As the centuries rolled on, the Jewish Sabbath became an accepted part of Roman society. According to the ancient historian Josephus, writing in his book Against Apion, “The masses have long since shown a keen desire to adopt our religious observances; and there is not one city, Greek or barbarian, nor a single nation, to which our custom of abstaining from work on the seventh day has not spread.”
We live in a universe, not a multiverse. All of life is a symphony, and we’re each players in God’s great orchestra. Every song has a cadence, a rhythm. When we’re “in the groove” with the conductor, our lives experience a certain serenity, a familiar flow. Once we get out of step with the cadence of the song—the rhythm of time—our lives falter.
Imagine what it would be like if you tried to follow a 30-hour day. You’d soon find yourself completely out of step with society. Human nature is locked into that natural, God-created 24-hour circadian rhythm.
The same is true of the weekly circaseptan rhythm. That means that if you’re working on the Sabbath, you’re breaking yourself.
Custom or creation
One final question: How do we know that these rhythms aren’t just social or religious customs? Perhaps, after several thousand years, the weekly cycle has simply been bred into us.
The problem with such a social convention explanation is that it can’t explain circaseptan rhythms in algae, Dahl rats, mice, guinea pigs, honeybees, beach beetles and face flies.
In his writings, author Jeremy Campbell reports that circaseptan rhythms “are of very ancient origin, appearing in primitive one-celled organisms, and are thought to be present even in bacteria, the simplest form of life now existing.”
And here’s something really intriguing: While human teeth are growing, small lines or ridges form on the dental enamel about every seven days. The growing tooth might even be said to exhibit a weekly “rest” as it leaves behind a dark marker, just as trees show darker rings where their growth pauses in the winter. According to scientific researchers A Mann, J Monge and M Lampl in their book Investigation Into the Relationship Between Perikymata Counts and Crown Formation Times, these lines—30 to 40 microns apart—are called striae of Retzius. These stria are found even on the teeth of fossil hominids that lived before our modern culture existed.
Why should all living things have an innate seven-day cycle? I’d like to suggest a not-too-wild theory. It’s found in Exodus 20:11: “In six days the Lord made the heavens and the earth, the sea, and all that is in them, but he rested on the seventh day. Therefore the Lord blessed the Sabbath day and made it holy.”
I believe that God put within us rhythms that flow from the internal logic of our bodies.

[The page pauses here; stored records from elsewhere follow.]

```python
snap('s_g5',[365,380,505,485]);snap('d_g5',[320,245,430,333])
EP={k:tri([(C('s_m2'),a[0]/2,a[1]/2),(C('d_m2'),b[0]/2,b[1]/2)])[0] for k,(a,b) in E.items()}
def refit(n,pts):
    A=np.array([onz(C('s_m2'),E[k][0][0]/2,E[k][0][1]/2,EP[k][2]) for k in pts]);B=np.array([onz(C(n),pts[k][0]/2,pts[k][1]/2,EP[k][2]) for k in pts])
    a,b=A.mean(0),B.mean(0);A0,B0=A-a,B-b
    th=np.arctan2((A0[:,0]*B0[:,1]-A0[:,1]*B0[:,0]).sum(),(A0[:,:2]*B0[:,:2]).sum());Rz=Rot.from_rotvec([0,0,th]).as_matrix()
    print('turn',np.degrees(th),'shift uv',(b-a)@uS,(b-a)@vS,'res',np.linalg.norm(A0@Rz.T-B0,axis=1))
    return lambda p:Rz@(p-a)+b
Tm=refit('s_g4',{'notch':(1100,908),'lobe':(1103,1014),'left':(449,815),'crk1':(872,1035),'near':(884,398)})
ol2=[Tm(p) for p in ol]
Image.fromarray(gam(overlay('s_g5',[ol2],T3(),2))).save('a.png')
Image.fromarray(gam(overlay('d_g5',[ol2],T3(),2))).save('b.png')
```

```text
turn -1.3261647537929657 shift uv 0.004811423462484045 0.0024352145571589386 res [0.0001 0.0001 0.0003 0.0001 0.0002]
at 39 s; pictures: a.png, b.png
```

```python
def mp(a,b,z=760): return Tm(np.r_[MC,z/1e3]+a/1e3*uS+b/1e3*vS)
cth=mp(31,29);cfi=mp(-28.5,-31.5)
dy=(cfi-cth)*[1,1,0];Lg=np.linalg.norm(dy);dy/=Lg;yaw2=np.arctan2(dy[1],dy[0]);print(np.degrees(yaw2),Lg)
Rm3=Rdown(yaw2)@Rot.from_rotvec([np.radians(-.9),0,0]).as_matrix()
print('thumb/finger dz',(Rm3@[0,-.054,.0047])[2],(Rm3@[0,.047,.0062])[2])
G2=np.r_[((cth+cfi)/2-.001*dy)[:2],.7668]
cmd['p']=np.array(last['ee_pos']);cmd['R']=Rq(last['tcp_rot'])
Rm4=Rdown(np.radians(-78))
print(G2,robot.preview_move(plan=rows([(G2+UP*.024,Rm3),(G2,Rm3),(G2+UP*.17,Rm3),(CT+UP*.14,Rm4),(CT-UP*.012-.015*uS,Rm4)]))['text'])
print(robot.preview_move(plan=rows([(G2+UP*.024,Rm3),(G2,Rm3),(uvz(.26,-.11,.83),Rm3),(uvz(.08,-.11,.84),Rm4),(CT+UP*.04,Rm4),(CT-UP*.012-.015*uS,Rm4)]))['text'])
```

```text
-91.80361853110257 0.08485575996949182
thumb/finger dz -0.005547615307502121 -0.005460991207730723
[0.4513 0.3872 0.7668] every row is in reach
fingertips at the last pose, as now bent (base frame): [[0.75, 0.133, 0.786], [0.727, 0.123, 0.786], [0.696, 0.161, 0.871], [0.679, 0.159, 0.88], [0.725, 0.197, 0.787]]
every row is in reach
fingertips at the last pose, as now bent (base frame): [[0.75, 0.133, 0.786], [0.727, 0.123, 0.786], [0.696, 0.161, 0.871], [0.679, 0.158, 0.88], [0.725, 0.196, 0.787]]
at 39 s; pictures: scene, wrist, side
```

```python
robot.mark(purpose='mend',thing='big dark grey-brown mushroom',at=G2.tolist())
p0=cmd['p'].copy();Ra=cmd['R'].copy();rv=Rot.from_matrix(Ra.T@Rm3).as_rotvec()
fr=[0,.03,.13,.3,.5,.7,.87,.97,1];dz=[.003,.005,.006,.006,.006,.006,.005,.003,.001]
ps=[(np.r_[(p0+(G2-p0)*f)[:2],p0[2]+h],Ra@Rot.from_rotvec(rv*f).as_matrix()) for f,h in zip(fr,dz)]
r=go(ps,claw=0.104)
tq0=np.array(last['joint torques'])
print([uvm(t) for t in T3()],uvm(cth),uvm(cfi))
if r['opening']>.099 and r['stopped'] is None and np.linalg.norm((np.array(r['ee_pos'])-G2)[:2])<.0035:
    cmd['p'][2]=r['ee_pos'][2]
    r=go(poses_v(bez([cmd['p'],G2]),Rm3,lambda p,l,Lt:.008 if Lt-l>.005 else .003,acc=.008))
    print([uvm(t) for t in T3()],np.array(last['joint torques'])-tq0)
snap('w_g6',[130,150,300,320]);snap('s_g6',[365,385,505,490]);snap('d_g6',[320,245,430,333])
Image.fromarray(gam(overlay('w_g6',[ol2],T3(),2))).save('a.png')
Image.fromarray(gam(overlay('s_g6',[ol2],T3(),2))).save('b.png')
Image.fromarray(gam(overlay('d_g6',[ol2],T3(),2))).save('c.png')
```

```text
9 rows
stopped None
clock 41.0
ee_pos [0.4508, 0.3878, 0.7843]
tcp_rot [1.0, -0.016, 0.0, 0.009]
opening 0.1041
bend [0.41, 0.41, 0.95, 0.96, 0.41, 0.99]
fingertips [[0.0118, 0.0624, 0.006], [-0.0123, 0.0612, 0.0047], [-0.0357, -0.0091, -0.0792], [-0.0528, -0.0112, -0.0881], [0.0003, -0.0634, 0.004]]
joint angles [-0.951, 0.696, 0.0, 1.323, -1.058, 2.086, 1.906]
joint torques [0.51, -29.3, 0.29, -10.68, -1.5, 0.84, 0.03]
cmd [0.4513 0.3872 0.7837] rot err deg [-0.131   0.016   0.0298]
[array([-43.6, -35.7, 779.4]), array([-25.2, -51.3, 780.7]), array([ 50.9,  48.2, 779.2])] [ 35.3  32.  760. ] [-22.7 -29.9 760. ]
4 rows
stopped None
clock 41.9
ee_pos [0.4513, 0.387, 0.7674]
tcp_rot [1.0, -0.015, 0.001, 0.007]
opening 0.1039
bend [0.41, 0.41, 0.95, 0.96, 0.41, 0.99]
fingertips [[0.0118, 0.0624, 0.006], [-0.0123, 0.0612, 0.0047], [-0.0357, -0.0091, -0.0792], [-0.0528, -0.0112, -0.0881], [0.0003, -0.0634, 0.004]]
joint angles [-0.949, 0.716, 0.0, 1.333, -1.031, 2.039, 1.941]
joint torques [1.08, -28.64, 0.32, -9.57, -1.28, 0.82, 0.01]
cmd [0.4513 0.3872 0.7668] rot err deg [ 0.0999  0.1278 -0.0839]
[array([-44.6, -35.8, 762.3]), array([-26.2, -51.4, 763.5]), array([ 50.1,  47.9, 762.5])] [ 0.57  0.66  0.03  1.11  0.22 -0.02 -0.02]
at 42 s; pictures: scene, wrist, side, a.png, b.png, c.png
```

Isaiah 58 contains some powerful health secrets. The first is a promise that God will bless those who bless the less fortunate (verses 5–12). The second is that God will bless those who honour His holy day. “If you keep your feet from breaking the Sabbath and from doing as you please on my holy day, if you call the Sabbath a delight and the Lord’s holy day honourable, and if you honour it by not going your own way and not doing as you please or speaking idle words, then you will find your joy in the Lord, and I will cause you to ride on the heights of the land” (verses 13, 14).
Just as we tune our radios to receive our favourite musical broadcasts, so every living cell has embedded in its primal genetic material a resonant frequency—a clock, a beat—that puts us in sync with the universe. And that powerful, mysterious beat revolves around the number seven.